Душа в тротиловом эквиваленте | страница 26
Я же вытащил саперную лопатку и вернулся к тропинке, по которой мы спустились на берег моря. Рядом с ней из глинистого склона торчала изъеденная ветром глыба ракушечника. Она нависала над берегом так, что создавалось впечатление, что вот-вот упадет и покатится к морю. Обманчивое, кстати, впечатление. Этому камню было суждено так простоять еще не одно десятилетие.
На берегу было пусто. Вода уже остыла, да и не ходили сюда любители купания — песка на берегу почти не было — все уносило в море штормами в межсезонье. Рыбаки же предпочитали ловить не со старого причала, а с волнорезов примерно в километре от нас. К тому же, смеркалось, поэтому я принялся за работу без опасений быть замеченным.
Вы, конечно, не слышали о заначке анархистов, найденной при берегоукрепительных работах. Теперь уже и не услышите. Причина в том, что ее утащили мы с дедом.
Почему пара мешков с дорогостоящим добром оказалась зарыта совсем рядом с берегом и так неглубоко? Да все просто. В Городе в очередной раз менялась власть, и идейный анархист товарищ Чернявский принял решение делать ноги за кордон. Громыхала Гражданская, не было ни береговой охраны, ни пограничников, потому он договорился с греками на рейс до Румынии. Но не сложилось.
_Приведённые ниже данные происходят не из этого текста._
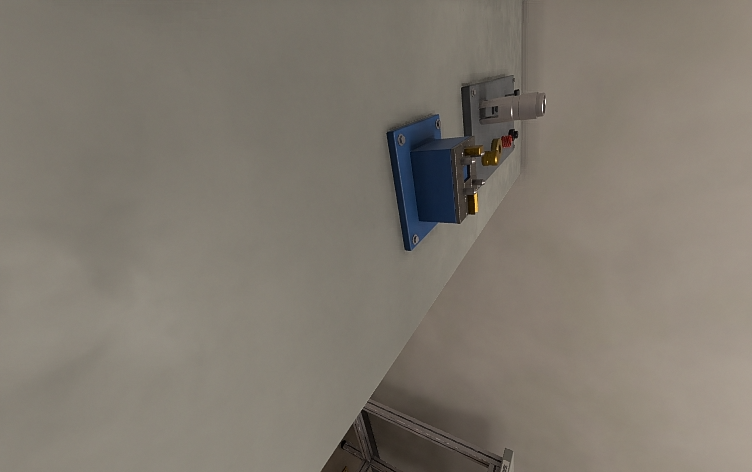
То ли сами адепты «безмотивного террора» не поделили чего меж собой, то ли попали на французский патруль, но на берег никто не вышел. Греки ушли без пассажиров.
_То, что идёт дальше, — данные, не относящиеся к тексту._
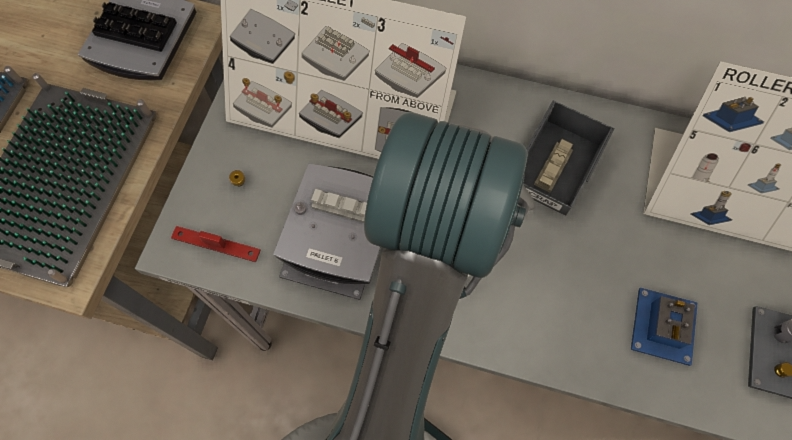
Копал я минут двадцать. Наконец, лопата сначала провалилась в пустоту, а потом глухо ткнулась в обтянутый тканью металл. От возбуждения меня начало знобить. Побежал к деду.
— Дедуль, хватит рыбачить, — срывающимся голосом сказал я. — Помоги!
— Чего тебе, Юра?
— Мало времени и желательно, чтобы не увидел никто. Так что пошли — скомандовал я.
У камня дед спросил:
— Юра, а что там?
— Дед, там захоронка Чернявского.
— Анархиста из Союза моряков? — удивленно спросил дед.
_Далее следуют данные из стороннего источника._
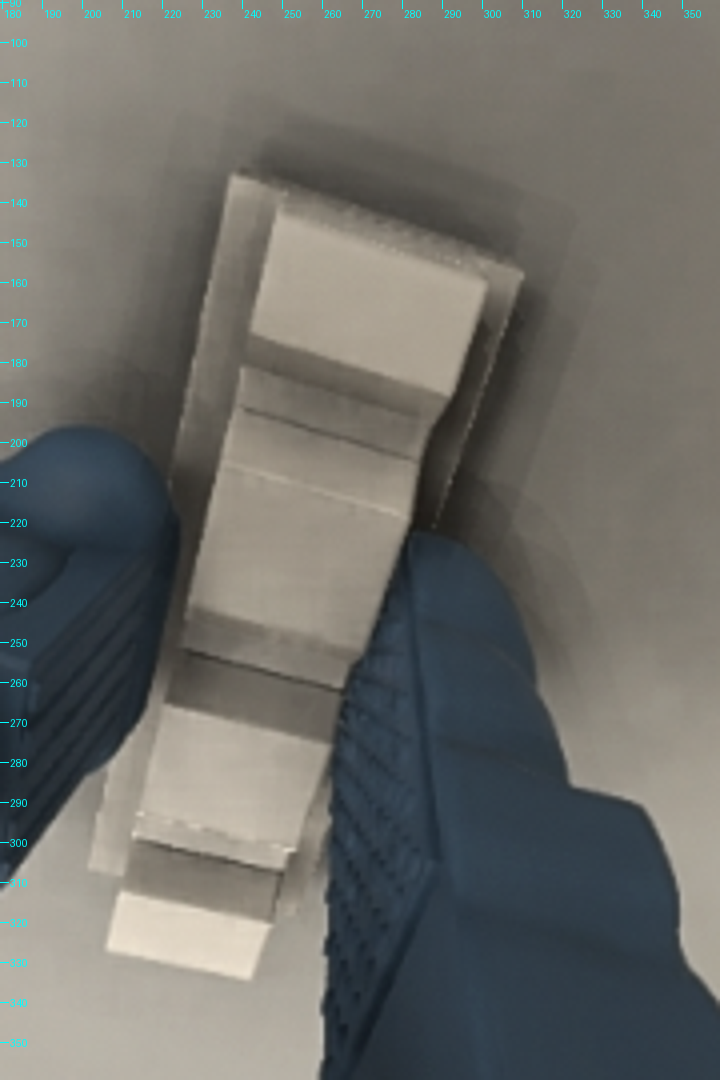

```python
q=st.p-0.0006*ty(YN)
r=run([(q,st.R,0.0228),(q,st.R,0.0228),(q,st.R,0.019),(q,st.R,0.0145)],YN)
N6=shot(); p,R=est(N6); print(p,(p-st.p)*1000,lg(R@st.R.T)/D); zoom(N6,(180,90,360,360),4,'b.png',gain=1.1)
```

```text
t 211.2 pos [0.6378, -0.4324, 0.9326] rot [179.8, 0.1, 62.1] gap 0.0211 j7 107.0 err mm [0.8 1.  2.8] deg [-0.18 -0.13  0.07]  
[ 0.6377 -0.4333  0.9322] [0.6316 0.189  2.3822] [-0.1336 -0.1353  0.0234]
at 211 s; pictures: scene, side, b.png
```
— Нет, из «Черной гвардии», приятеля Мамонта-Дальского. Давай потом поговорим, а? Надо все вытащить, у меня силенок мало.
— Ох, Юрочка, — удивлено протянул дед. Но замолк и принялся вытаскивать просмоленный мешок. Я прорыл слишком узкую яму. Дед кривился, пыхтел, но тянул. Лицо его покраснело, со лба потек пот. Просмоленная ткань цеплялась за шершавый ракушечник. Наконец, первый мешок лег на землю.
— Тяжелый, килограмм сорок будет, — отдышавшись, сказал дед через некоторое время.
Подумав, мы решили разложить содержимое по рюкзакам, а за вторым мешком прийти позже. В итоге, нам пришлось, взяв велосипед, три раза ходить до дома и обратно, рискуя привлечь чье-то излишне бдительное внимание. Но обошлось. Да и то сказать, фонарями наш район не изобиловал и в более поздние времена.